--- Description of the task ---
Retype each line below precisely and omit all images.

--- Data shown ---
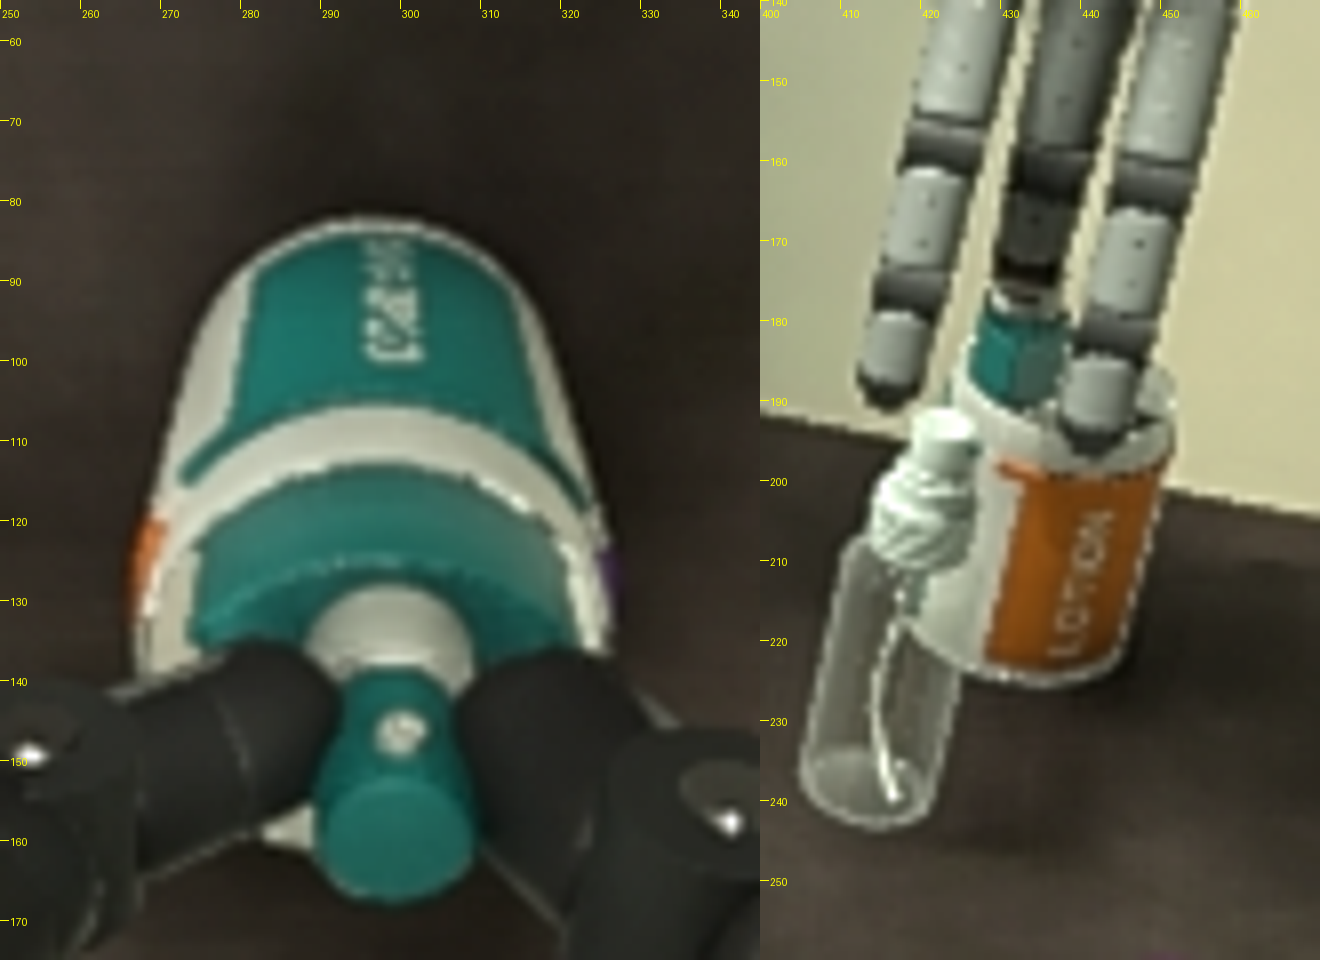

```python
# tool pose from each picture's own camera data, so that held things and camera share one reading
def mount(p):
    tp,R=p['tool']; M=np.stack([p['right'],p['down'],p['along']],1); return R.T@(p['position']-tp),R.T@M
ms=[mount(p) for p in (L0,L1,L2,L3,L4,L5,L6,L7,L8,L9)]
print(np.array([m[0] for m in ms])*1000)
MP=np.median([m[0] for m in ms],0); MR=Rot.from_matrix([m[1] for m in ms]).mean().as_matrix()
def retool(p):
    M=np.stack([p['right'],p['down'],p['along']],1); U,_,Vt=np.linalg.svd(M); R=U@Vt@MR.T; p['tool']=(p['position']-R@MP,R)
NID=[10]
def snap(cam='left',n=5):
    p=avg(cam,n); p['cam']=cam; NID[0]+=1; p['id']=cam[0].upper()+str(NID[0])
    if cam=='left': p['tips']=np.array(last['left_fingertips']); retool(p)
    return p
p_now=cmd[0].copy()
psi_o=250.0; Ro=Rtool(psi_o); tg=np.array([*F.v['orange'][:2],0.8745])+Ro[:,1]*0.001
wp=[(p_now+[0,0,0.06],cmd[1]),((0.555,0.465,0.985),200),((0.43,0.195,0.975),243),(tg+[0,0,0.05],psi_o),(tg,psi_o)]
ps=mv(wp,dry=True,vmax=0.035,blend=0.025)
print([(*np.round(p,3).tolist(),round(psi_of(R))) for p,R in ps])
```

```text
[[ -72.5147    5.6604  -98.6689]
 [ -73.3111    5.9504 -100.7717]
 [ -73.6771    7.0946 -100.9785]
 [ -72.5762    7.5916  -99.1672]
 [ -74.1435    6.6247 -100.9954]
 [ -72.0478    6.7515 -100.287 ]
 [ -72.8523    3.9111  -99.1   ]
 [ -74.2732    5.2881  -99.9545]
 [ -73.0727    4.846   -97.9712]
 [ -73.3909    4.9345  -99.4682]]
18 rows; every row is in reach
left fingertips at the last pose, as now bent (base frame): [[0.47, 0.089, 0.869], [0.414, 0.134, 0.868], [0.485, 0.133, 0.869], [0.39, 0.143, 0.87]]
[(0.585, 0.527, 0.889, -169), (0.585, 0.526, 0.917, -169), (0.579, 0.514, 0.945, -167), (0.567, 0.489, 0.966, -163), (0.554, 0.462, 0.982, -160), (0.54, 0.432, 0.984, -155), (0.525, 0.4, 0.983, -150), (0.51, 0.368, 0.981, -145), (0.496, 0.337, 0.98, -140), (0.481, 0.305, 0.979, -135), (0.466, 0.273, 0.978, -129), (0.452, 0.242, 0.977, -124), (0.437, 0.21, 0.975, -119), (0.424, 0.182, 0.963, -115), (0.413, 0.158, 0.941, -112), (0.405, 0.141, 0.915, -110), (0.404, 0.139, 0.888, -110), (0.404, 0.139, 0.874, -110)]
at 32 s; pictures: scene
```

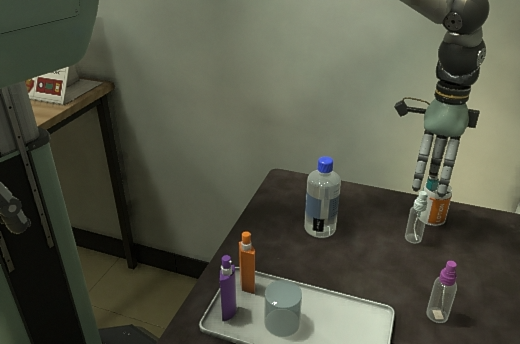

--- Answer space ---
```python
# tool pose from each picture's own camera data, so that held things and camera share one reading
def mount(p):
    tp,R=p['tool']; M=np.stack([p['right'],p['down'],p['along']],1); return R.T@(p['position']-tp),R.T@M
ms=[mount(p) for p in (L0,L1,L2,L3,L4,L5,L6,L7,L8,L9)]
print(np.array([m[0] for m in ms])*1000)
MP=np.median([m[0] for m in ms],0); MR=Rot.from_matrix([m[1] for m in ms]).mean().as_matrix()
def retool(p):
    M=np.stack([p['right'],p['down'],p['along']],1); U,_,Vt=np.linalg.svd(M); R=U@Vt@MR.T; p['tool']=(p['position']-R@MP,R)
NID=[10]
def snap(cam='left',n=5):
    p=avg(cam,n); p['cam']=cam; NID[0]+=1; p['id']=cam[0].upper()+str(NID[0])
    if cam=='left': p['tips']=np.array(last['left_fingertips']); retool(p)
    return p
p_now=cmd[0].copy()
psi_o=250.0; Ro=Rtool(psi_o); tg=np.array([*F.v['orange'][:2],0.8745])+Ro[:,1]*0.001
wp=[(p_now+[0,0,0.06],cmd[1]),((0.555,0.465,0.985),200),((0.43,0.195,0.975),243),(tg+[0,0,0.05],psi_o),(tg,psi_o)]
ps=mv(wp,dry=True,vmax=0.035,blend=0.025)
print([(*np.round(p,3).tolist(),round(psi_of(R))) for p,R in ps])
```

```text
[[ -72.5147    5.6604  -98.6689]
 [ -73.3111    5.9504 -100.7717]
 [ -73.6771    7.0946 -100.9785]
 [ -72.5762    7.5916  -99.1672]
 [ -74.1435    6.6247 -100.9954]
 [ -72.0478    6.7515 -100.287 ]
 [ -72.8523    3.9111  -99.1   ]
 [ -74.2732    5.2881  -99.9545]
 [ -73.0727    4.846   -97.9712]
 [ -73.3909    4.9345  -99.4682]]
18 rows; every row is in reach
left fingertips at the last pose, as now bent (base frame): [[0.47, 0.089, 0.869], [0.414, 0.134, 0.868], [0.485, 0.133, 0.869], [0.39, 0.143, 0.87]]
[(0.585, 0.527, 0.889, -169), (0.585, 0.526, 0.917, -169), (0.579, 0.514, 0.945, -167), (0.567, 0.489, 0.966, -163), (0.554, 0.462, 0.982, -160), (0.54, 0.432, 0.984, -155), (0.525, 0.4, 0.983, -150), (0.51, 0.368, 0.981, -145), (0.496, 0.337, 0.98, -140), (0.481, 0.305, 0.979, -135), (0.466, 0.273, 0.978, -129), (0.452, 0.242, 0.977, -124), (0.437, 0.21, 0.975, -119), (0.424, 0.182, 0.963, -115), (0.413, 0.158, 0.941, -112), (0.405, 0.141, 0.915, -110), (0.404, 0.139, 0.888, -110), (0.404, 0.139, 0.874, -110)]
at 32 s; pictures: scene
```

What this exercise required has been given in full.